MFA Program in Creative Writing
OVERVIEW
The MFA Program in Creative Writing offers degree tracks in fiction and poetry, emphasizing the art and craft of literary writing and concentrating on the student's written work. Close work with faculty and visiting writers is encouraged through seminars, conferences, and classroom interaction during the three-year course, the third year of which is normally devoted to thesis preparation.
Students who intend to pursue a career in teaching literature and writing at the college level have the opportunity to study the pedagogy of creative writing. Also offered are classes in the craft of literary publishing, with coursework in both the production of a literary annual (The Idaho Review) and of books for a small press (Ahsahta Press); internships and graduate assistantships are also available with these publishers. The program also publishes Free Poetry featuring essays and poetry from today's leading poets. Graduate students publish the literary magazine cold-drill.
Each spring the program brings a Distinguished Visiting Writer to campus for a semester to teach a course in a special topic of interest within his or her genre, as well as writers from a wide assortment of aesthetics who appear in our reading series.
PREVIOUS DISTINGUISHED VISITING WRITERS: Joshua Beckman, Greg Hrbek, Stephanie Strickland, Alvin Greenberg, Rebecca Wolff, John Keeble, Ben Doyle and Sandra Miller.
2008 DISTINGUISHED VISITING WRITER: Anthony Doerr.

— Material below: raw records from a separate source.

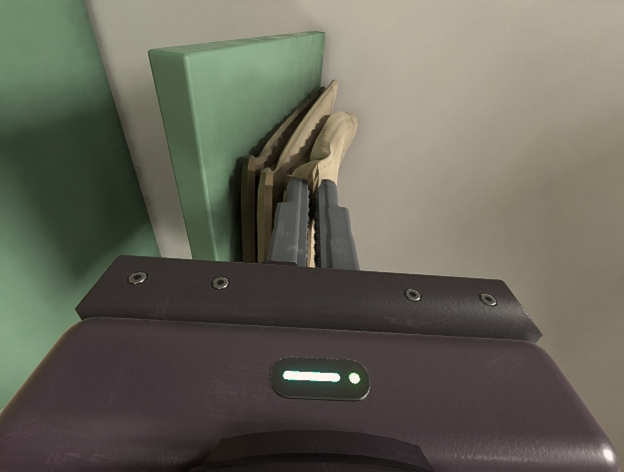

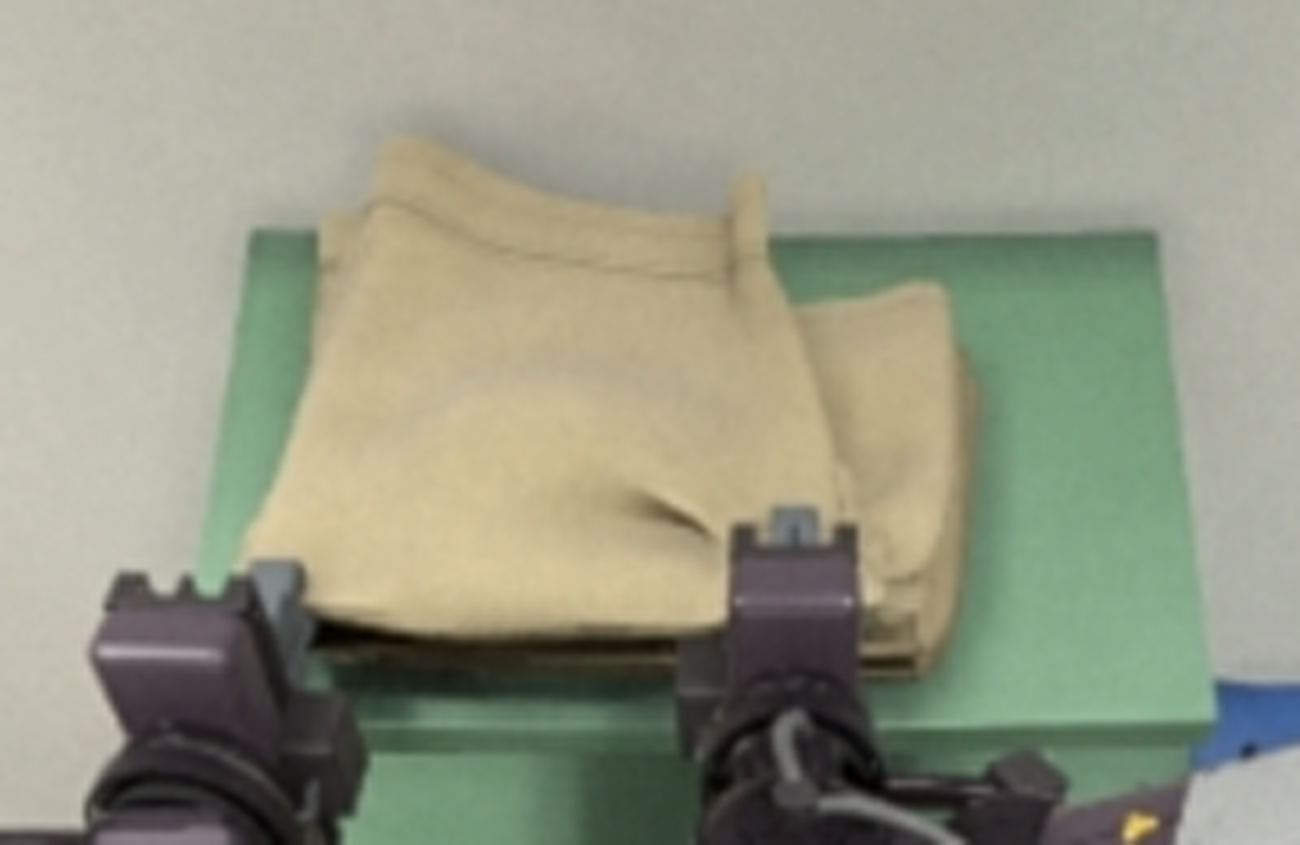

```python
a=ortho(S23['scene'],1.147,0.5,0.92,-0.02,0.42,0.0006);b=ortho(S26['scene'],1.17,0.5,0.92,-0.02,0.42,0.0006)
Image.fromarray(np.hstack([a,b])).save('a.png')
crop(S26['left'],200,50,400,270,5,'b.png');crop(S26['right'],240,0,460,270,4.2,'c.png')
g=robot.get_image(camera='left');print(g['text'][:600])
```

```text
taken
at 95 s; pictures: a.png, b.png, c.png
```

READING SERIES PARTICIPANTS: Rae Armantrout, Rick Bass, Charles Baxter, Anselm Berrigan, Mei-Mei Berssenbrugge, Robin Blaser, Alyson Hagy, Alan Halsey, Claudia Keelan, Geraldine Monk, Erin Moure, Alice Notley, Chris Offutt, Michael Palmer, Dean Paschal, G.E. Patterson, Tom Raworth, Donald Revell, Leslie Scalapino, Cole Swensen, Larissa Szporluk, Liz Waldner, and Keith and Rosmarie Waldrop.
FACULTY

Martin Corless-Smith
is the director of the MFA Program in Creative Writing and the author of Swallows (Fence Books, 2006), Nota (Fence Books, 2003), Complete Travels (West House Books, 2000) and Of
Piscator, which was published by University of Georgia Press as winner of their 1997 Contemporary Poetry Series
competition, as well as several chapbooks. He holds both an MFA in Poetry from the Writers' Workshop at the University of
Iowa, where he was a Truman Capote Fellow, and an MFA in Fine Arts and Printmaking from SMU. He was a Steffenson Canon
Fellow at University of Utah, where he earned the Ph.D. in Creative Writing.
Janet Holmes
Poet and editor of Ahsahta Press since 2000, Holmes is author of F2F (2006), Humanophone (2001) and The Green
Tuxedo (1998), all from the University of Notre Dame Press, and The Physicist at the Mall, which Joy Harjo
selected for the Anhinga Prize in 1994. Her poems have
twice been chosen to appear in editions of The Best
American Poetry. She is the recipient of numerous
fellowships and prizes, including the Pablo Neruda Prize
from Nimrod Magazine, selected by W.S. Merwin. She holds an MFA from Warren Wilson College and a BA from Duke University. MORE >
Brady Udall
A recipient of many awards and fellowships, Udall received his MFA from the Iowa Writers' Workshop. His widely anthologized stories and non-fiction have been published in journals and magazines such as Story, Esquire, GQ and The Paris Review. He is the author of a short story collection, Letting Loose the Hounds, and a novel, The Miracle Life of Edgar Mint, which was an international bestseller and translated into more than twenty languages.
Mitch Wieland
Mitch Wieland holds an MFA from the University of Alabama, where he served as fiction editor of Black Warrior Review. His novel, Willy Slater’s Lane (SMU Press, 1996), received starred reviews in Publisher’s Weekly and Booklist, and was optioned for a film. The New York Times called Willy Slater’s Lane “immensely moving.” His short stories have appeared in The Southern Review, The Kenyon Review, TriQuarterly, Shenandoah, The Yale Review, Prairie Schooner, The Sewanee Review, and many other journals. In addition to teaching courses in fiction writing and editing/publishing, he serves as founding editor of the award-winning literary journal, The Idaho Review. He is the recipient of a Christopher Isherwood Fellowship, and two Literature Fellowships from The Idaho Commission on the Arts. His new collection of short stories, God’s Dogs, is forthcoming from SMU Press in 2009. He is currently working on a novel set in Tokyo, where he lived for several years.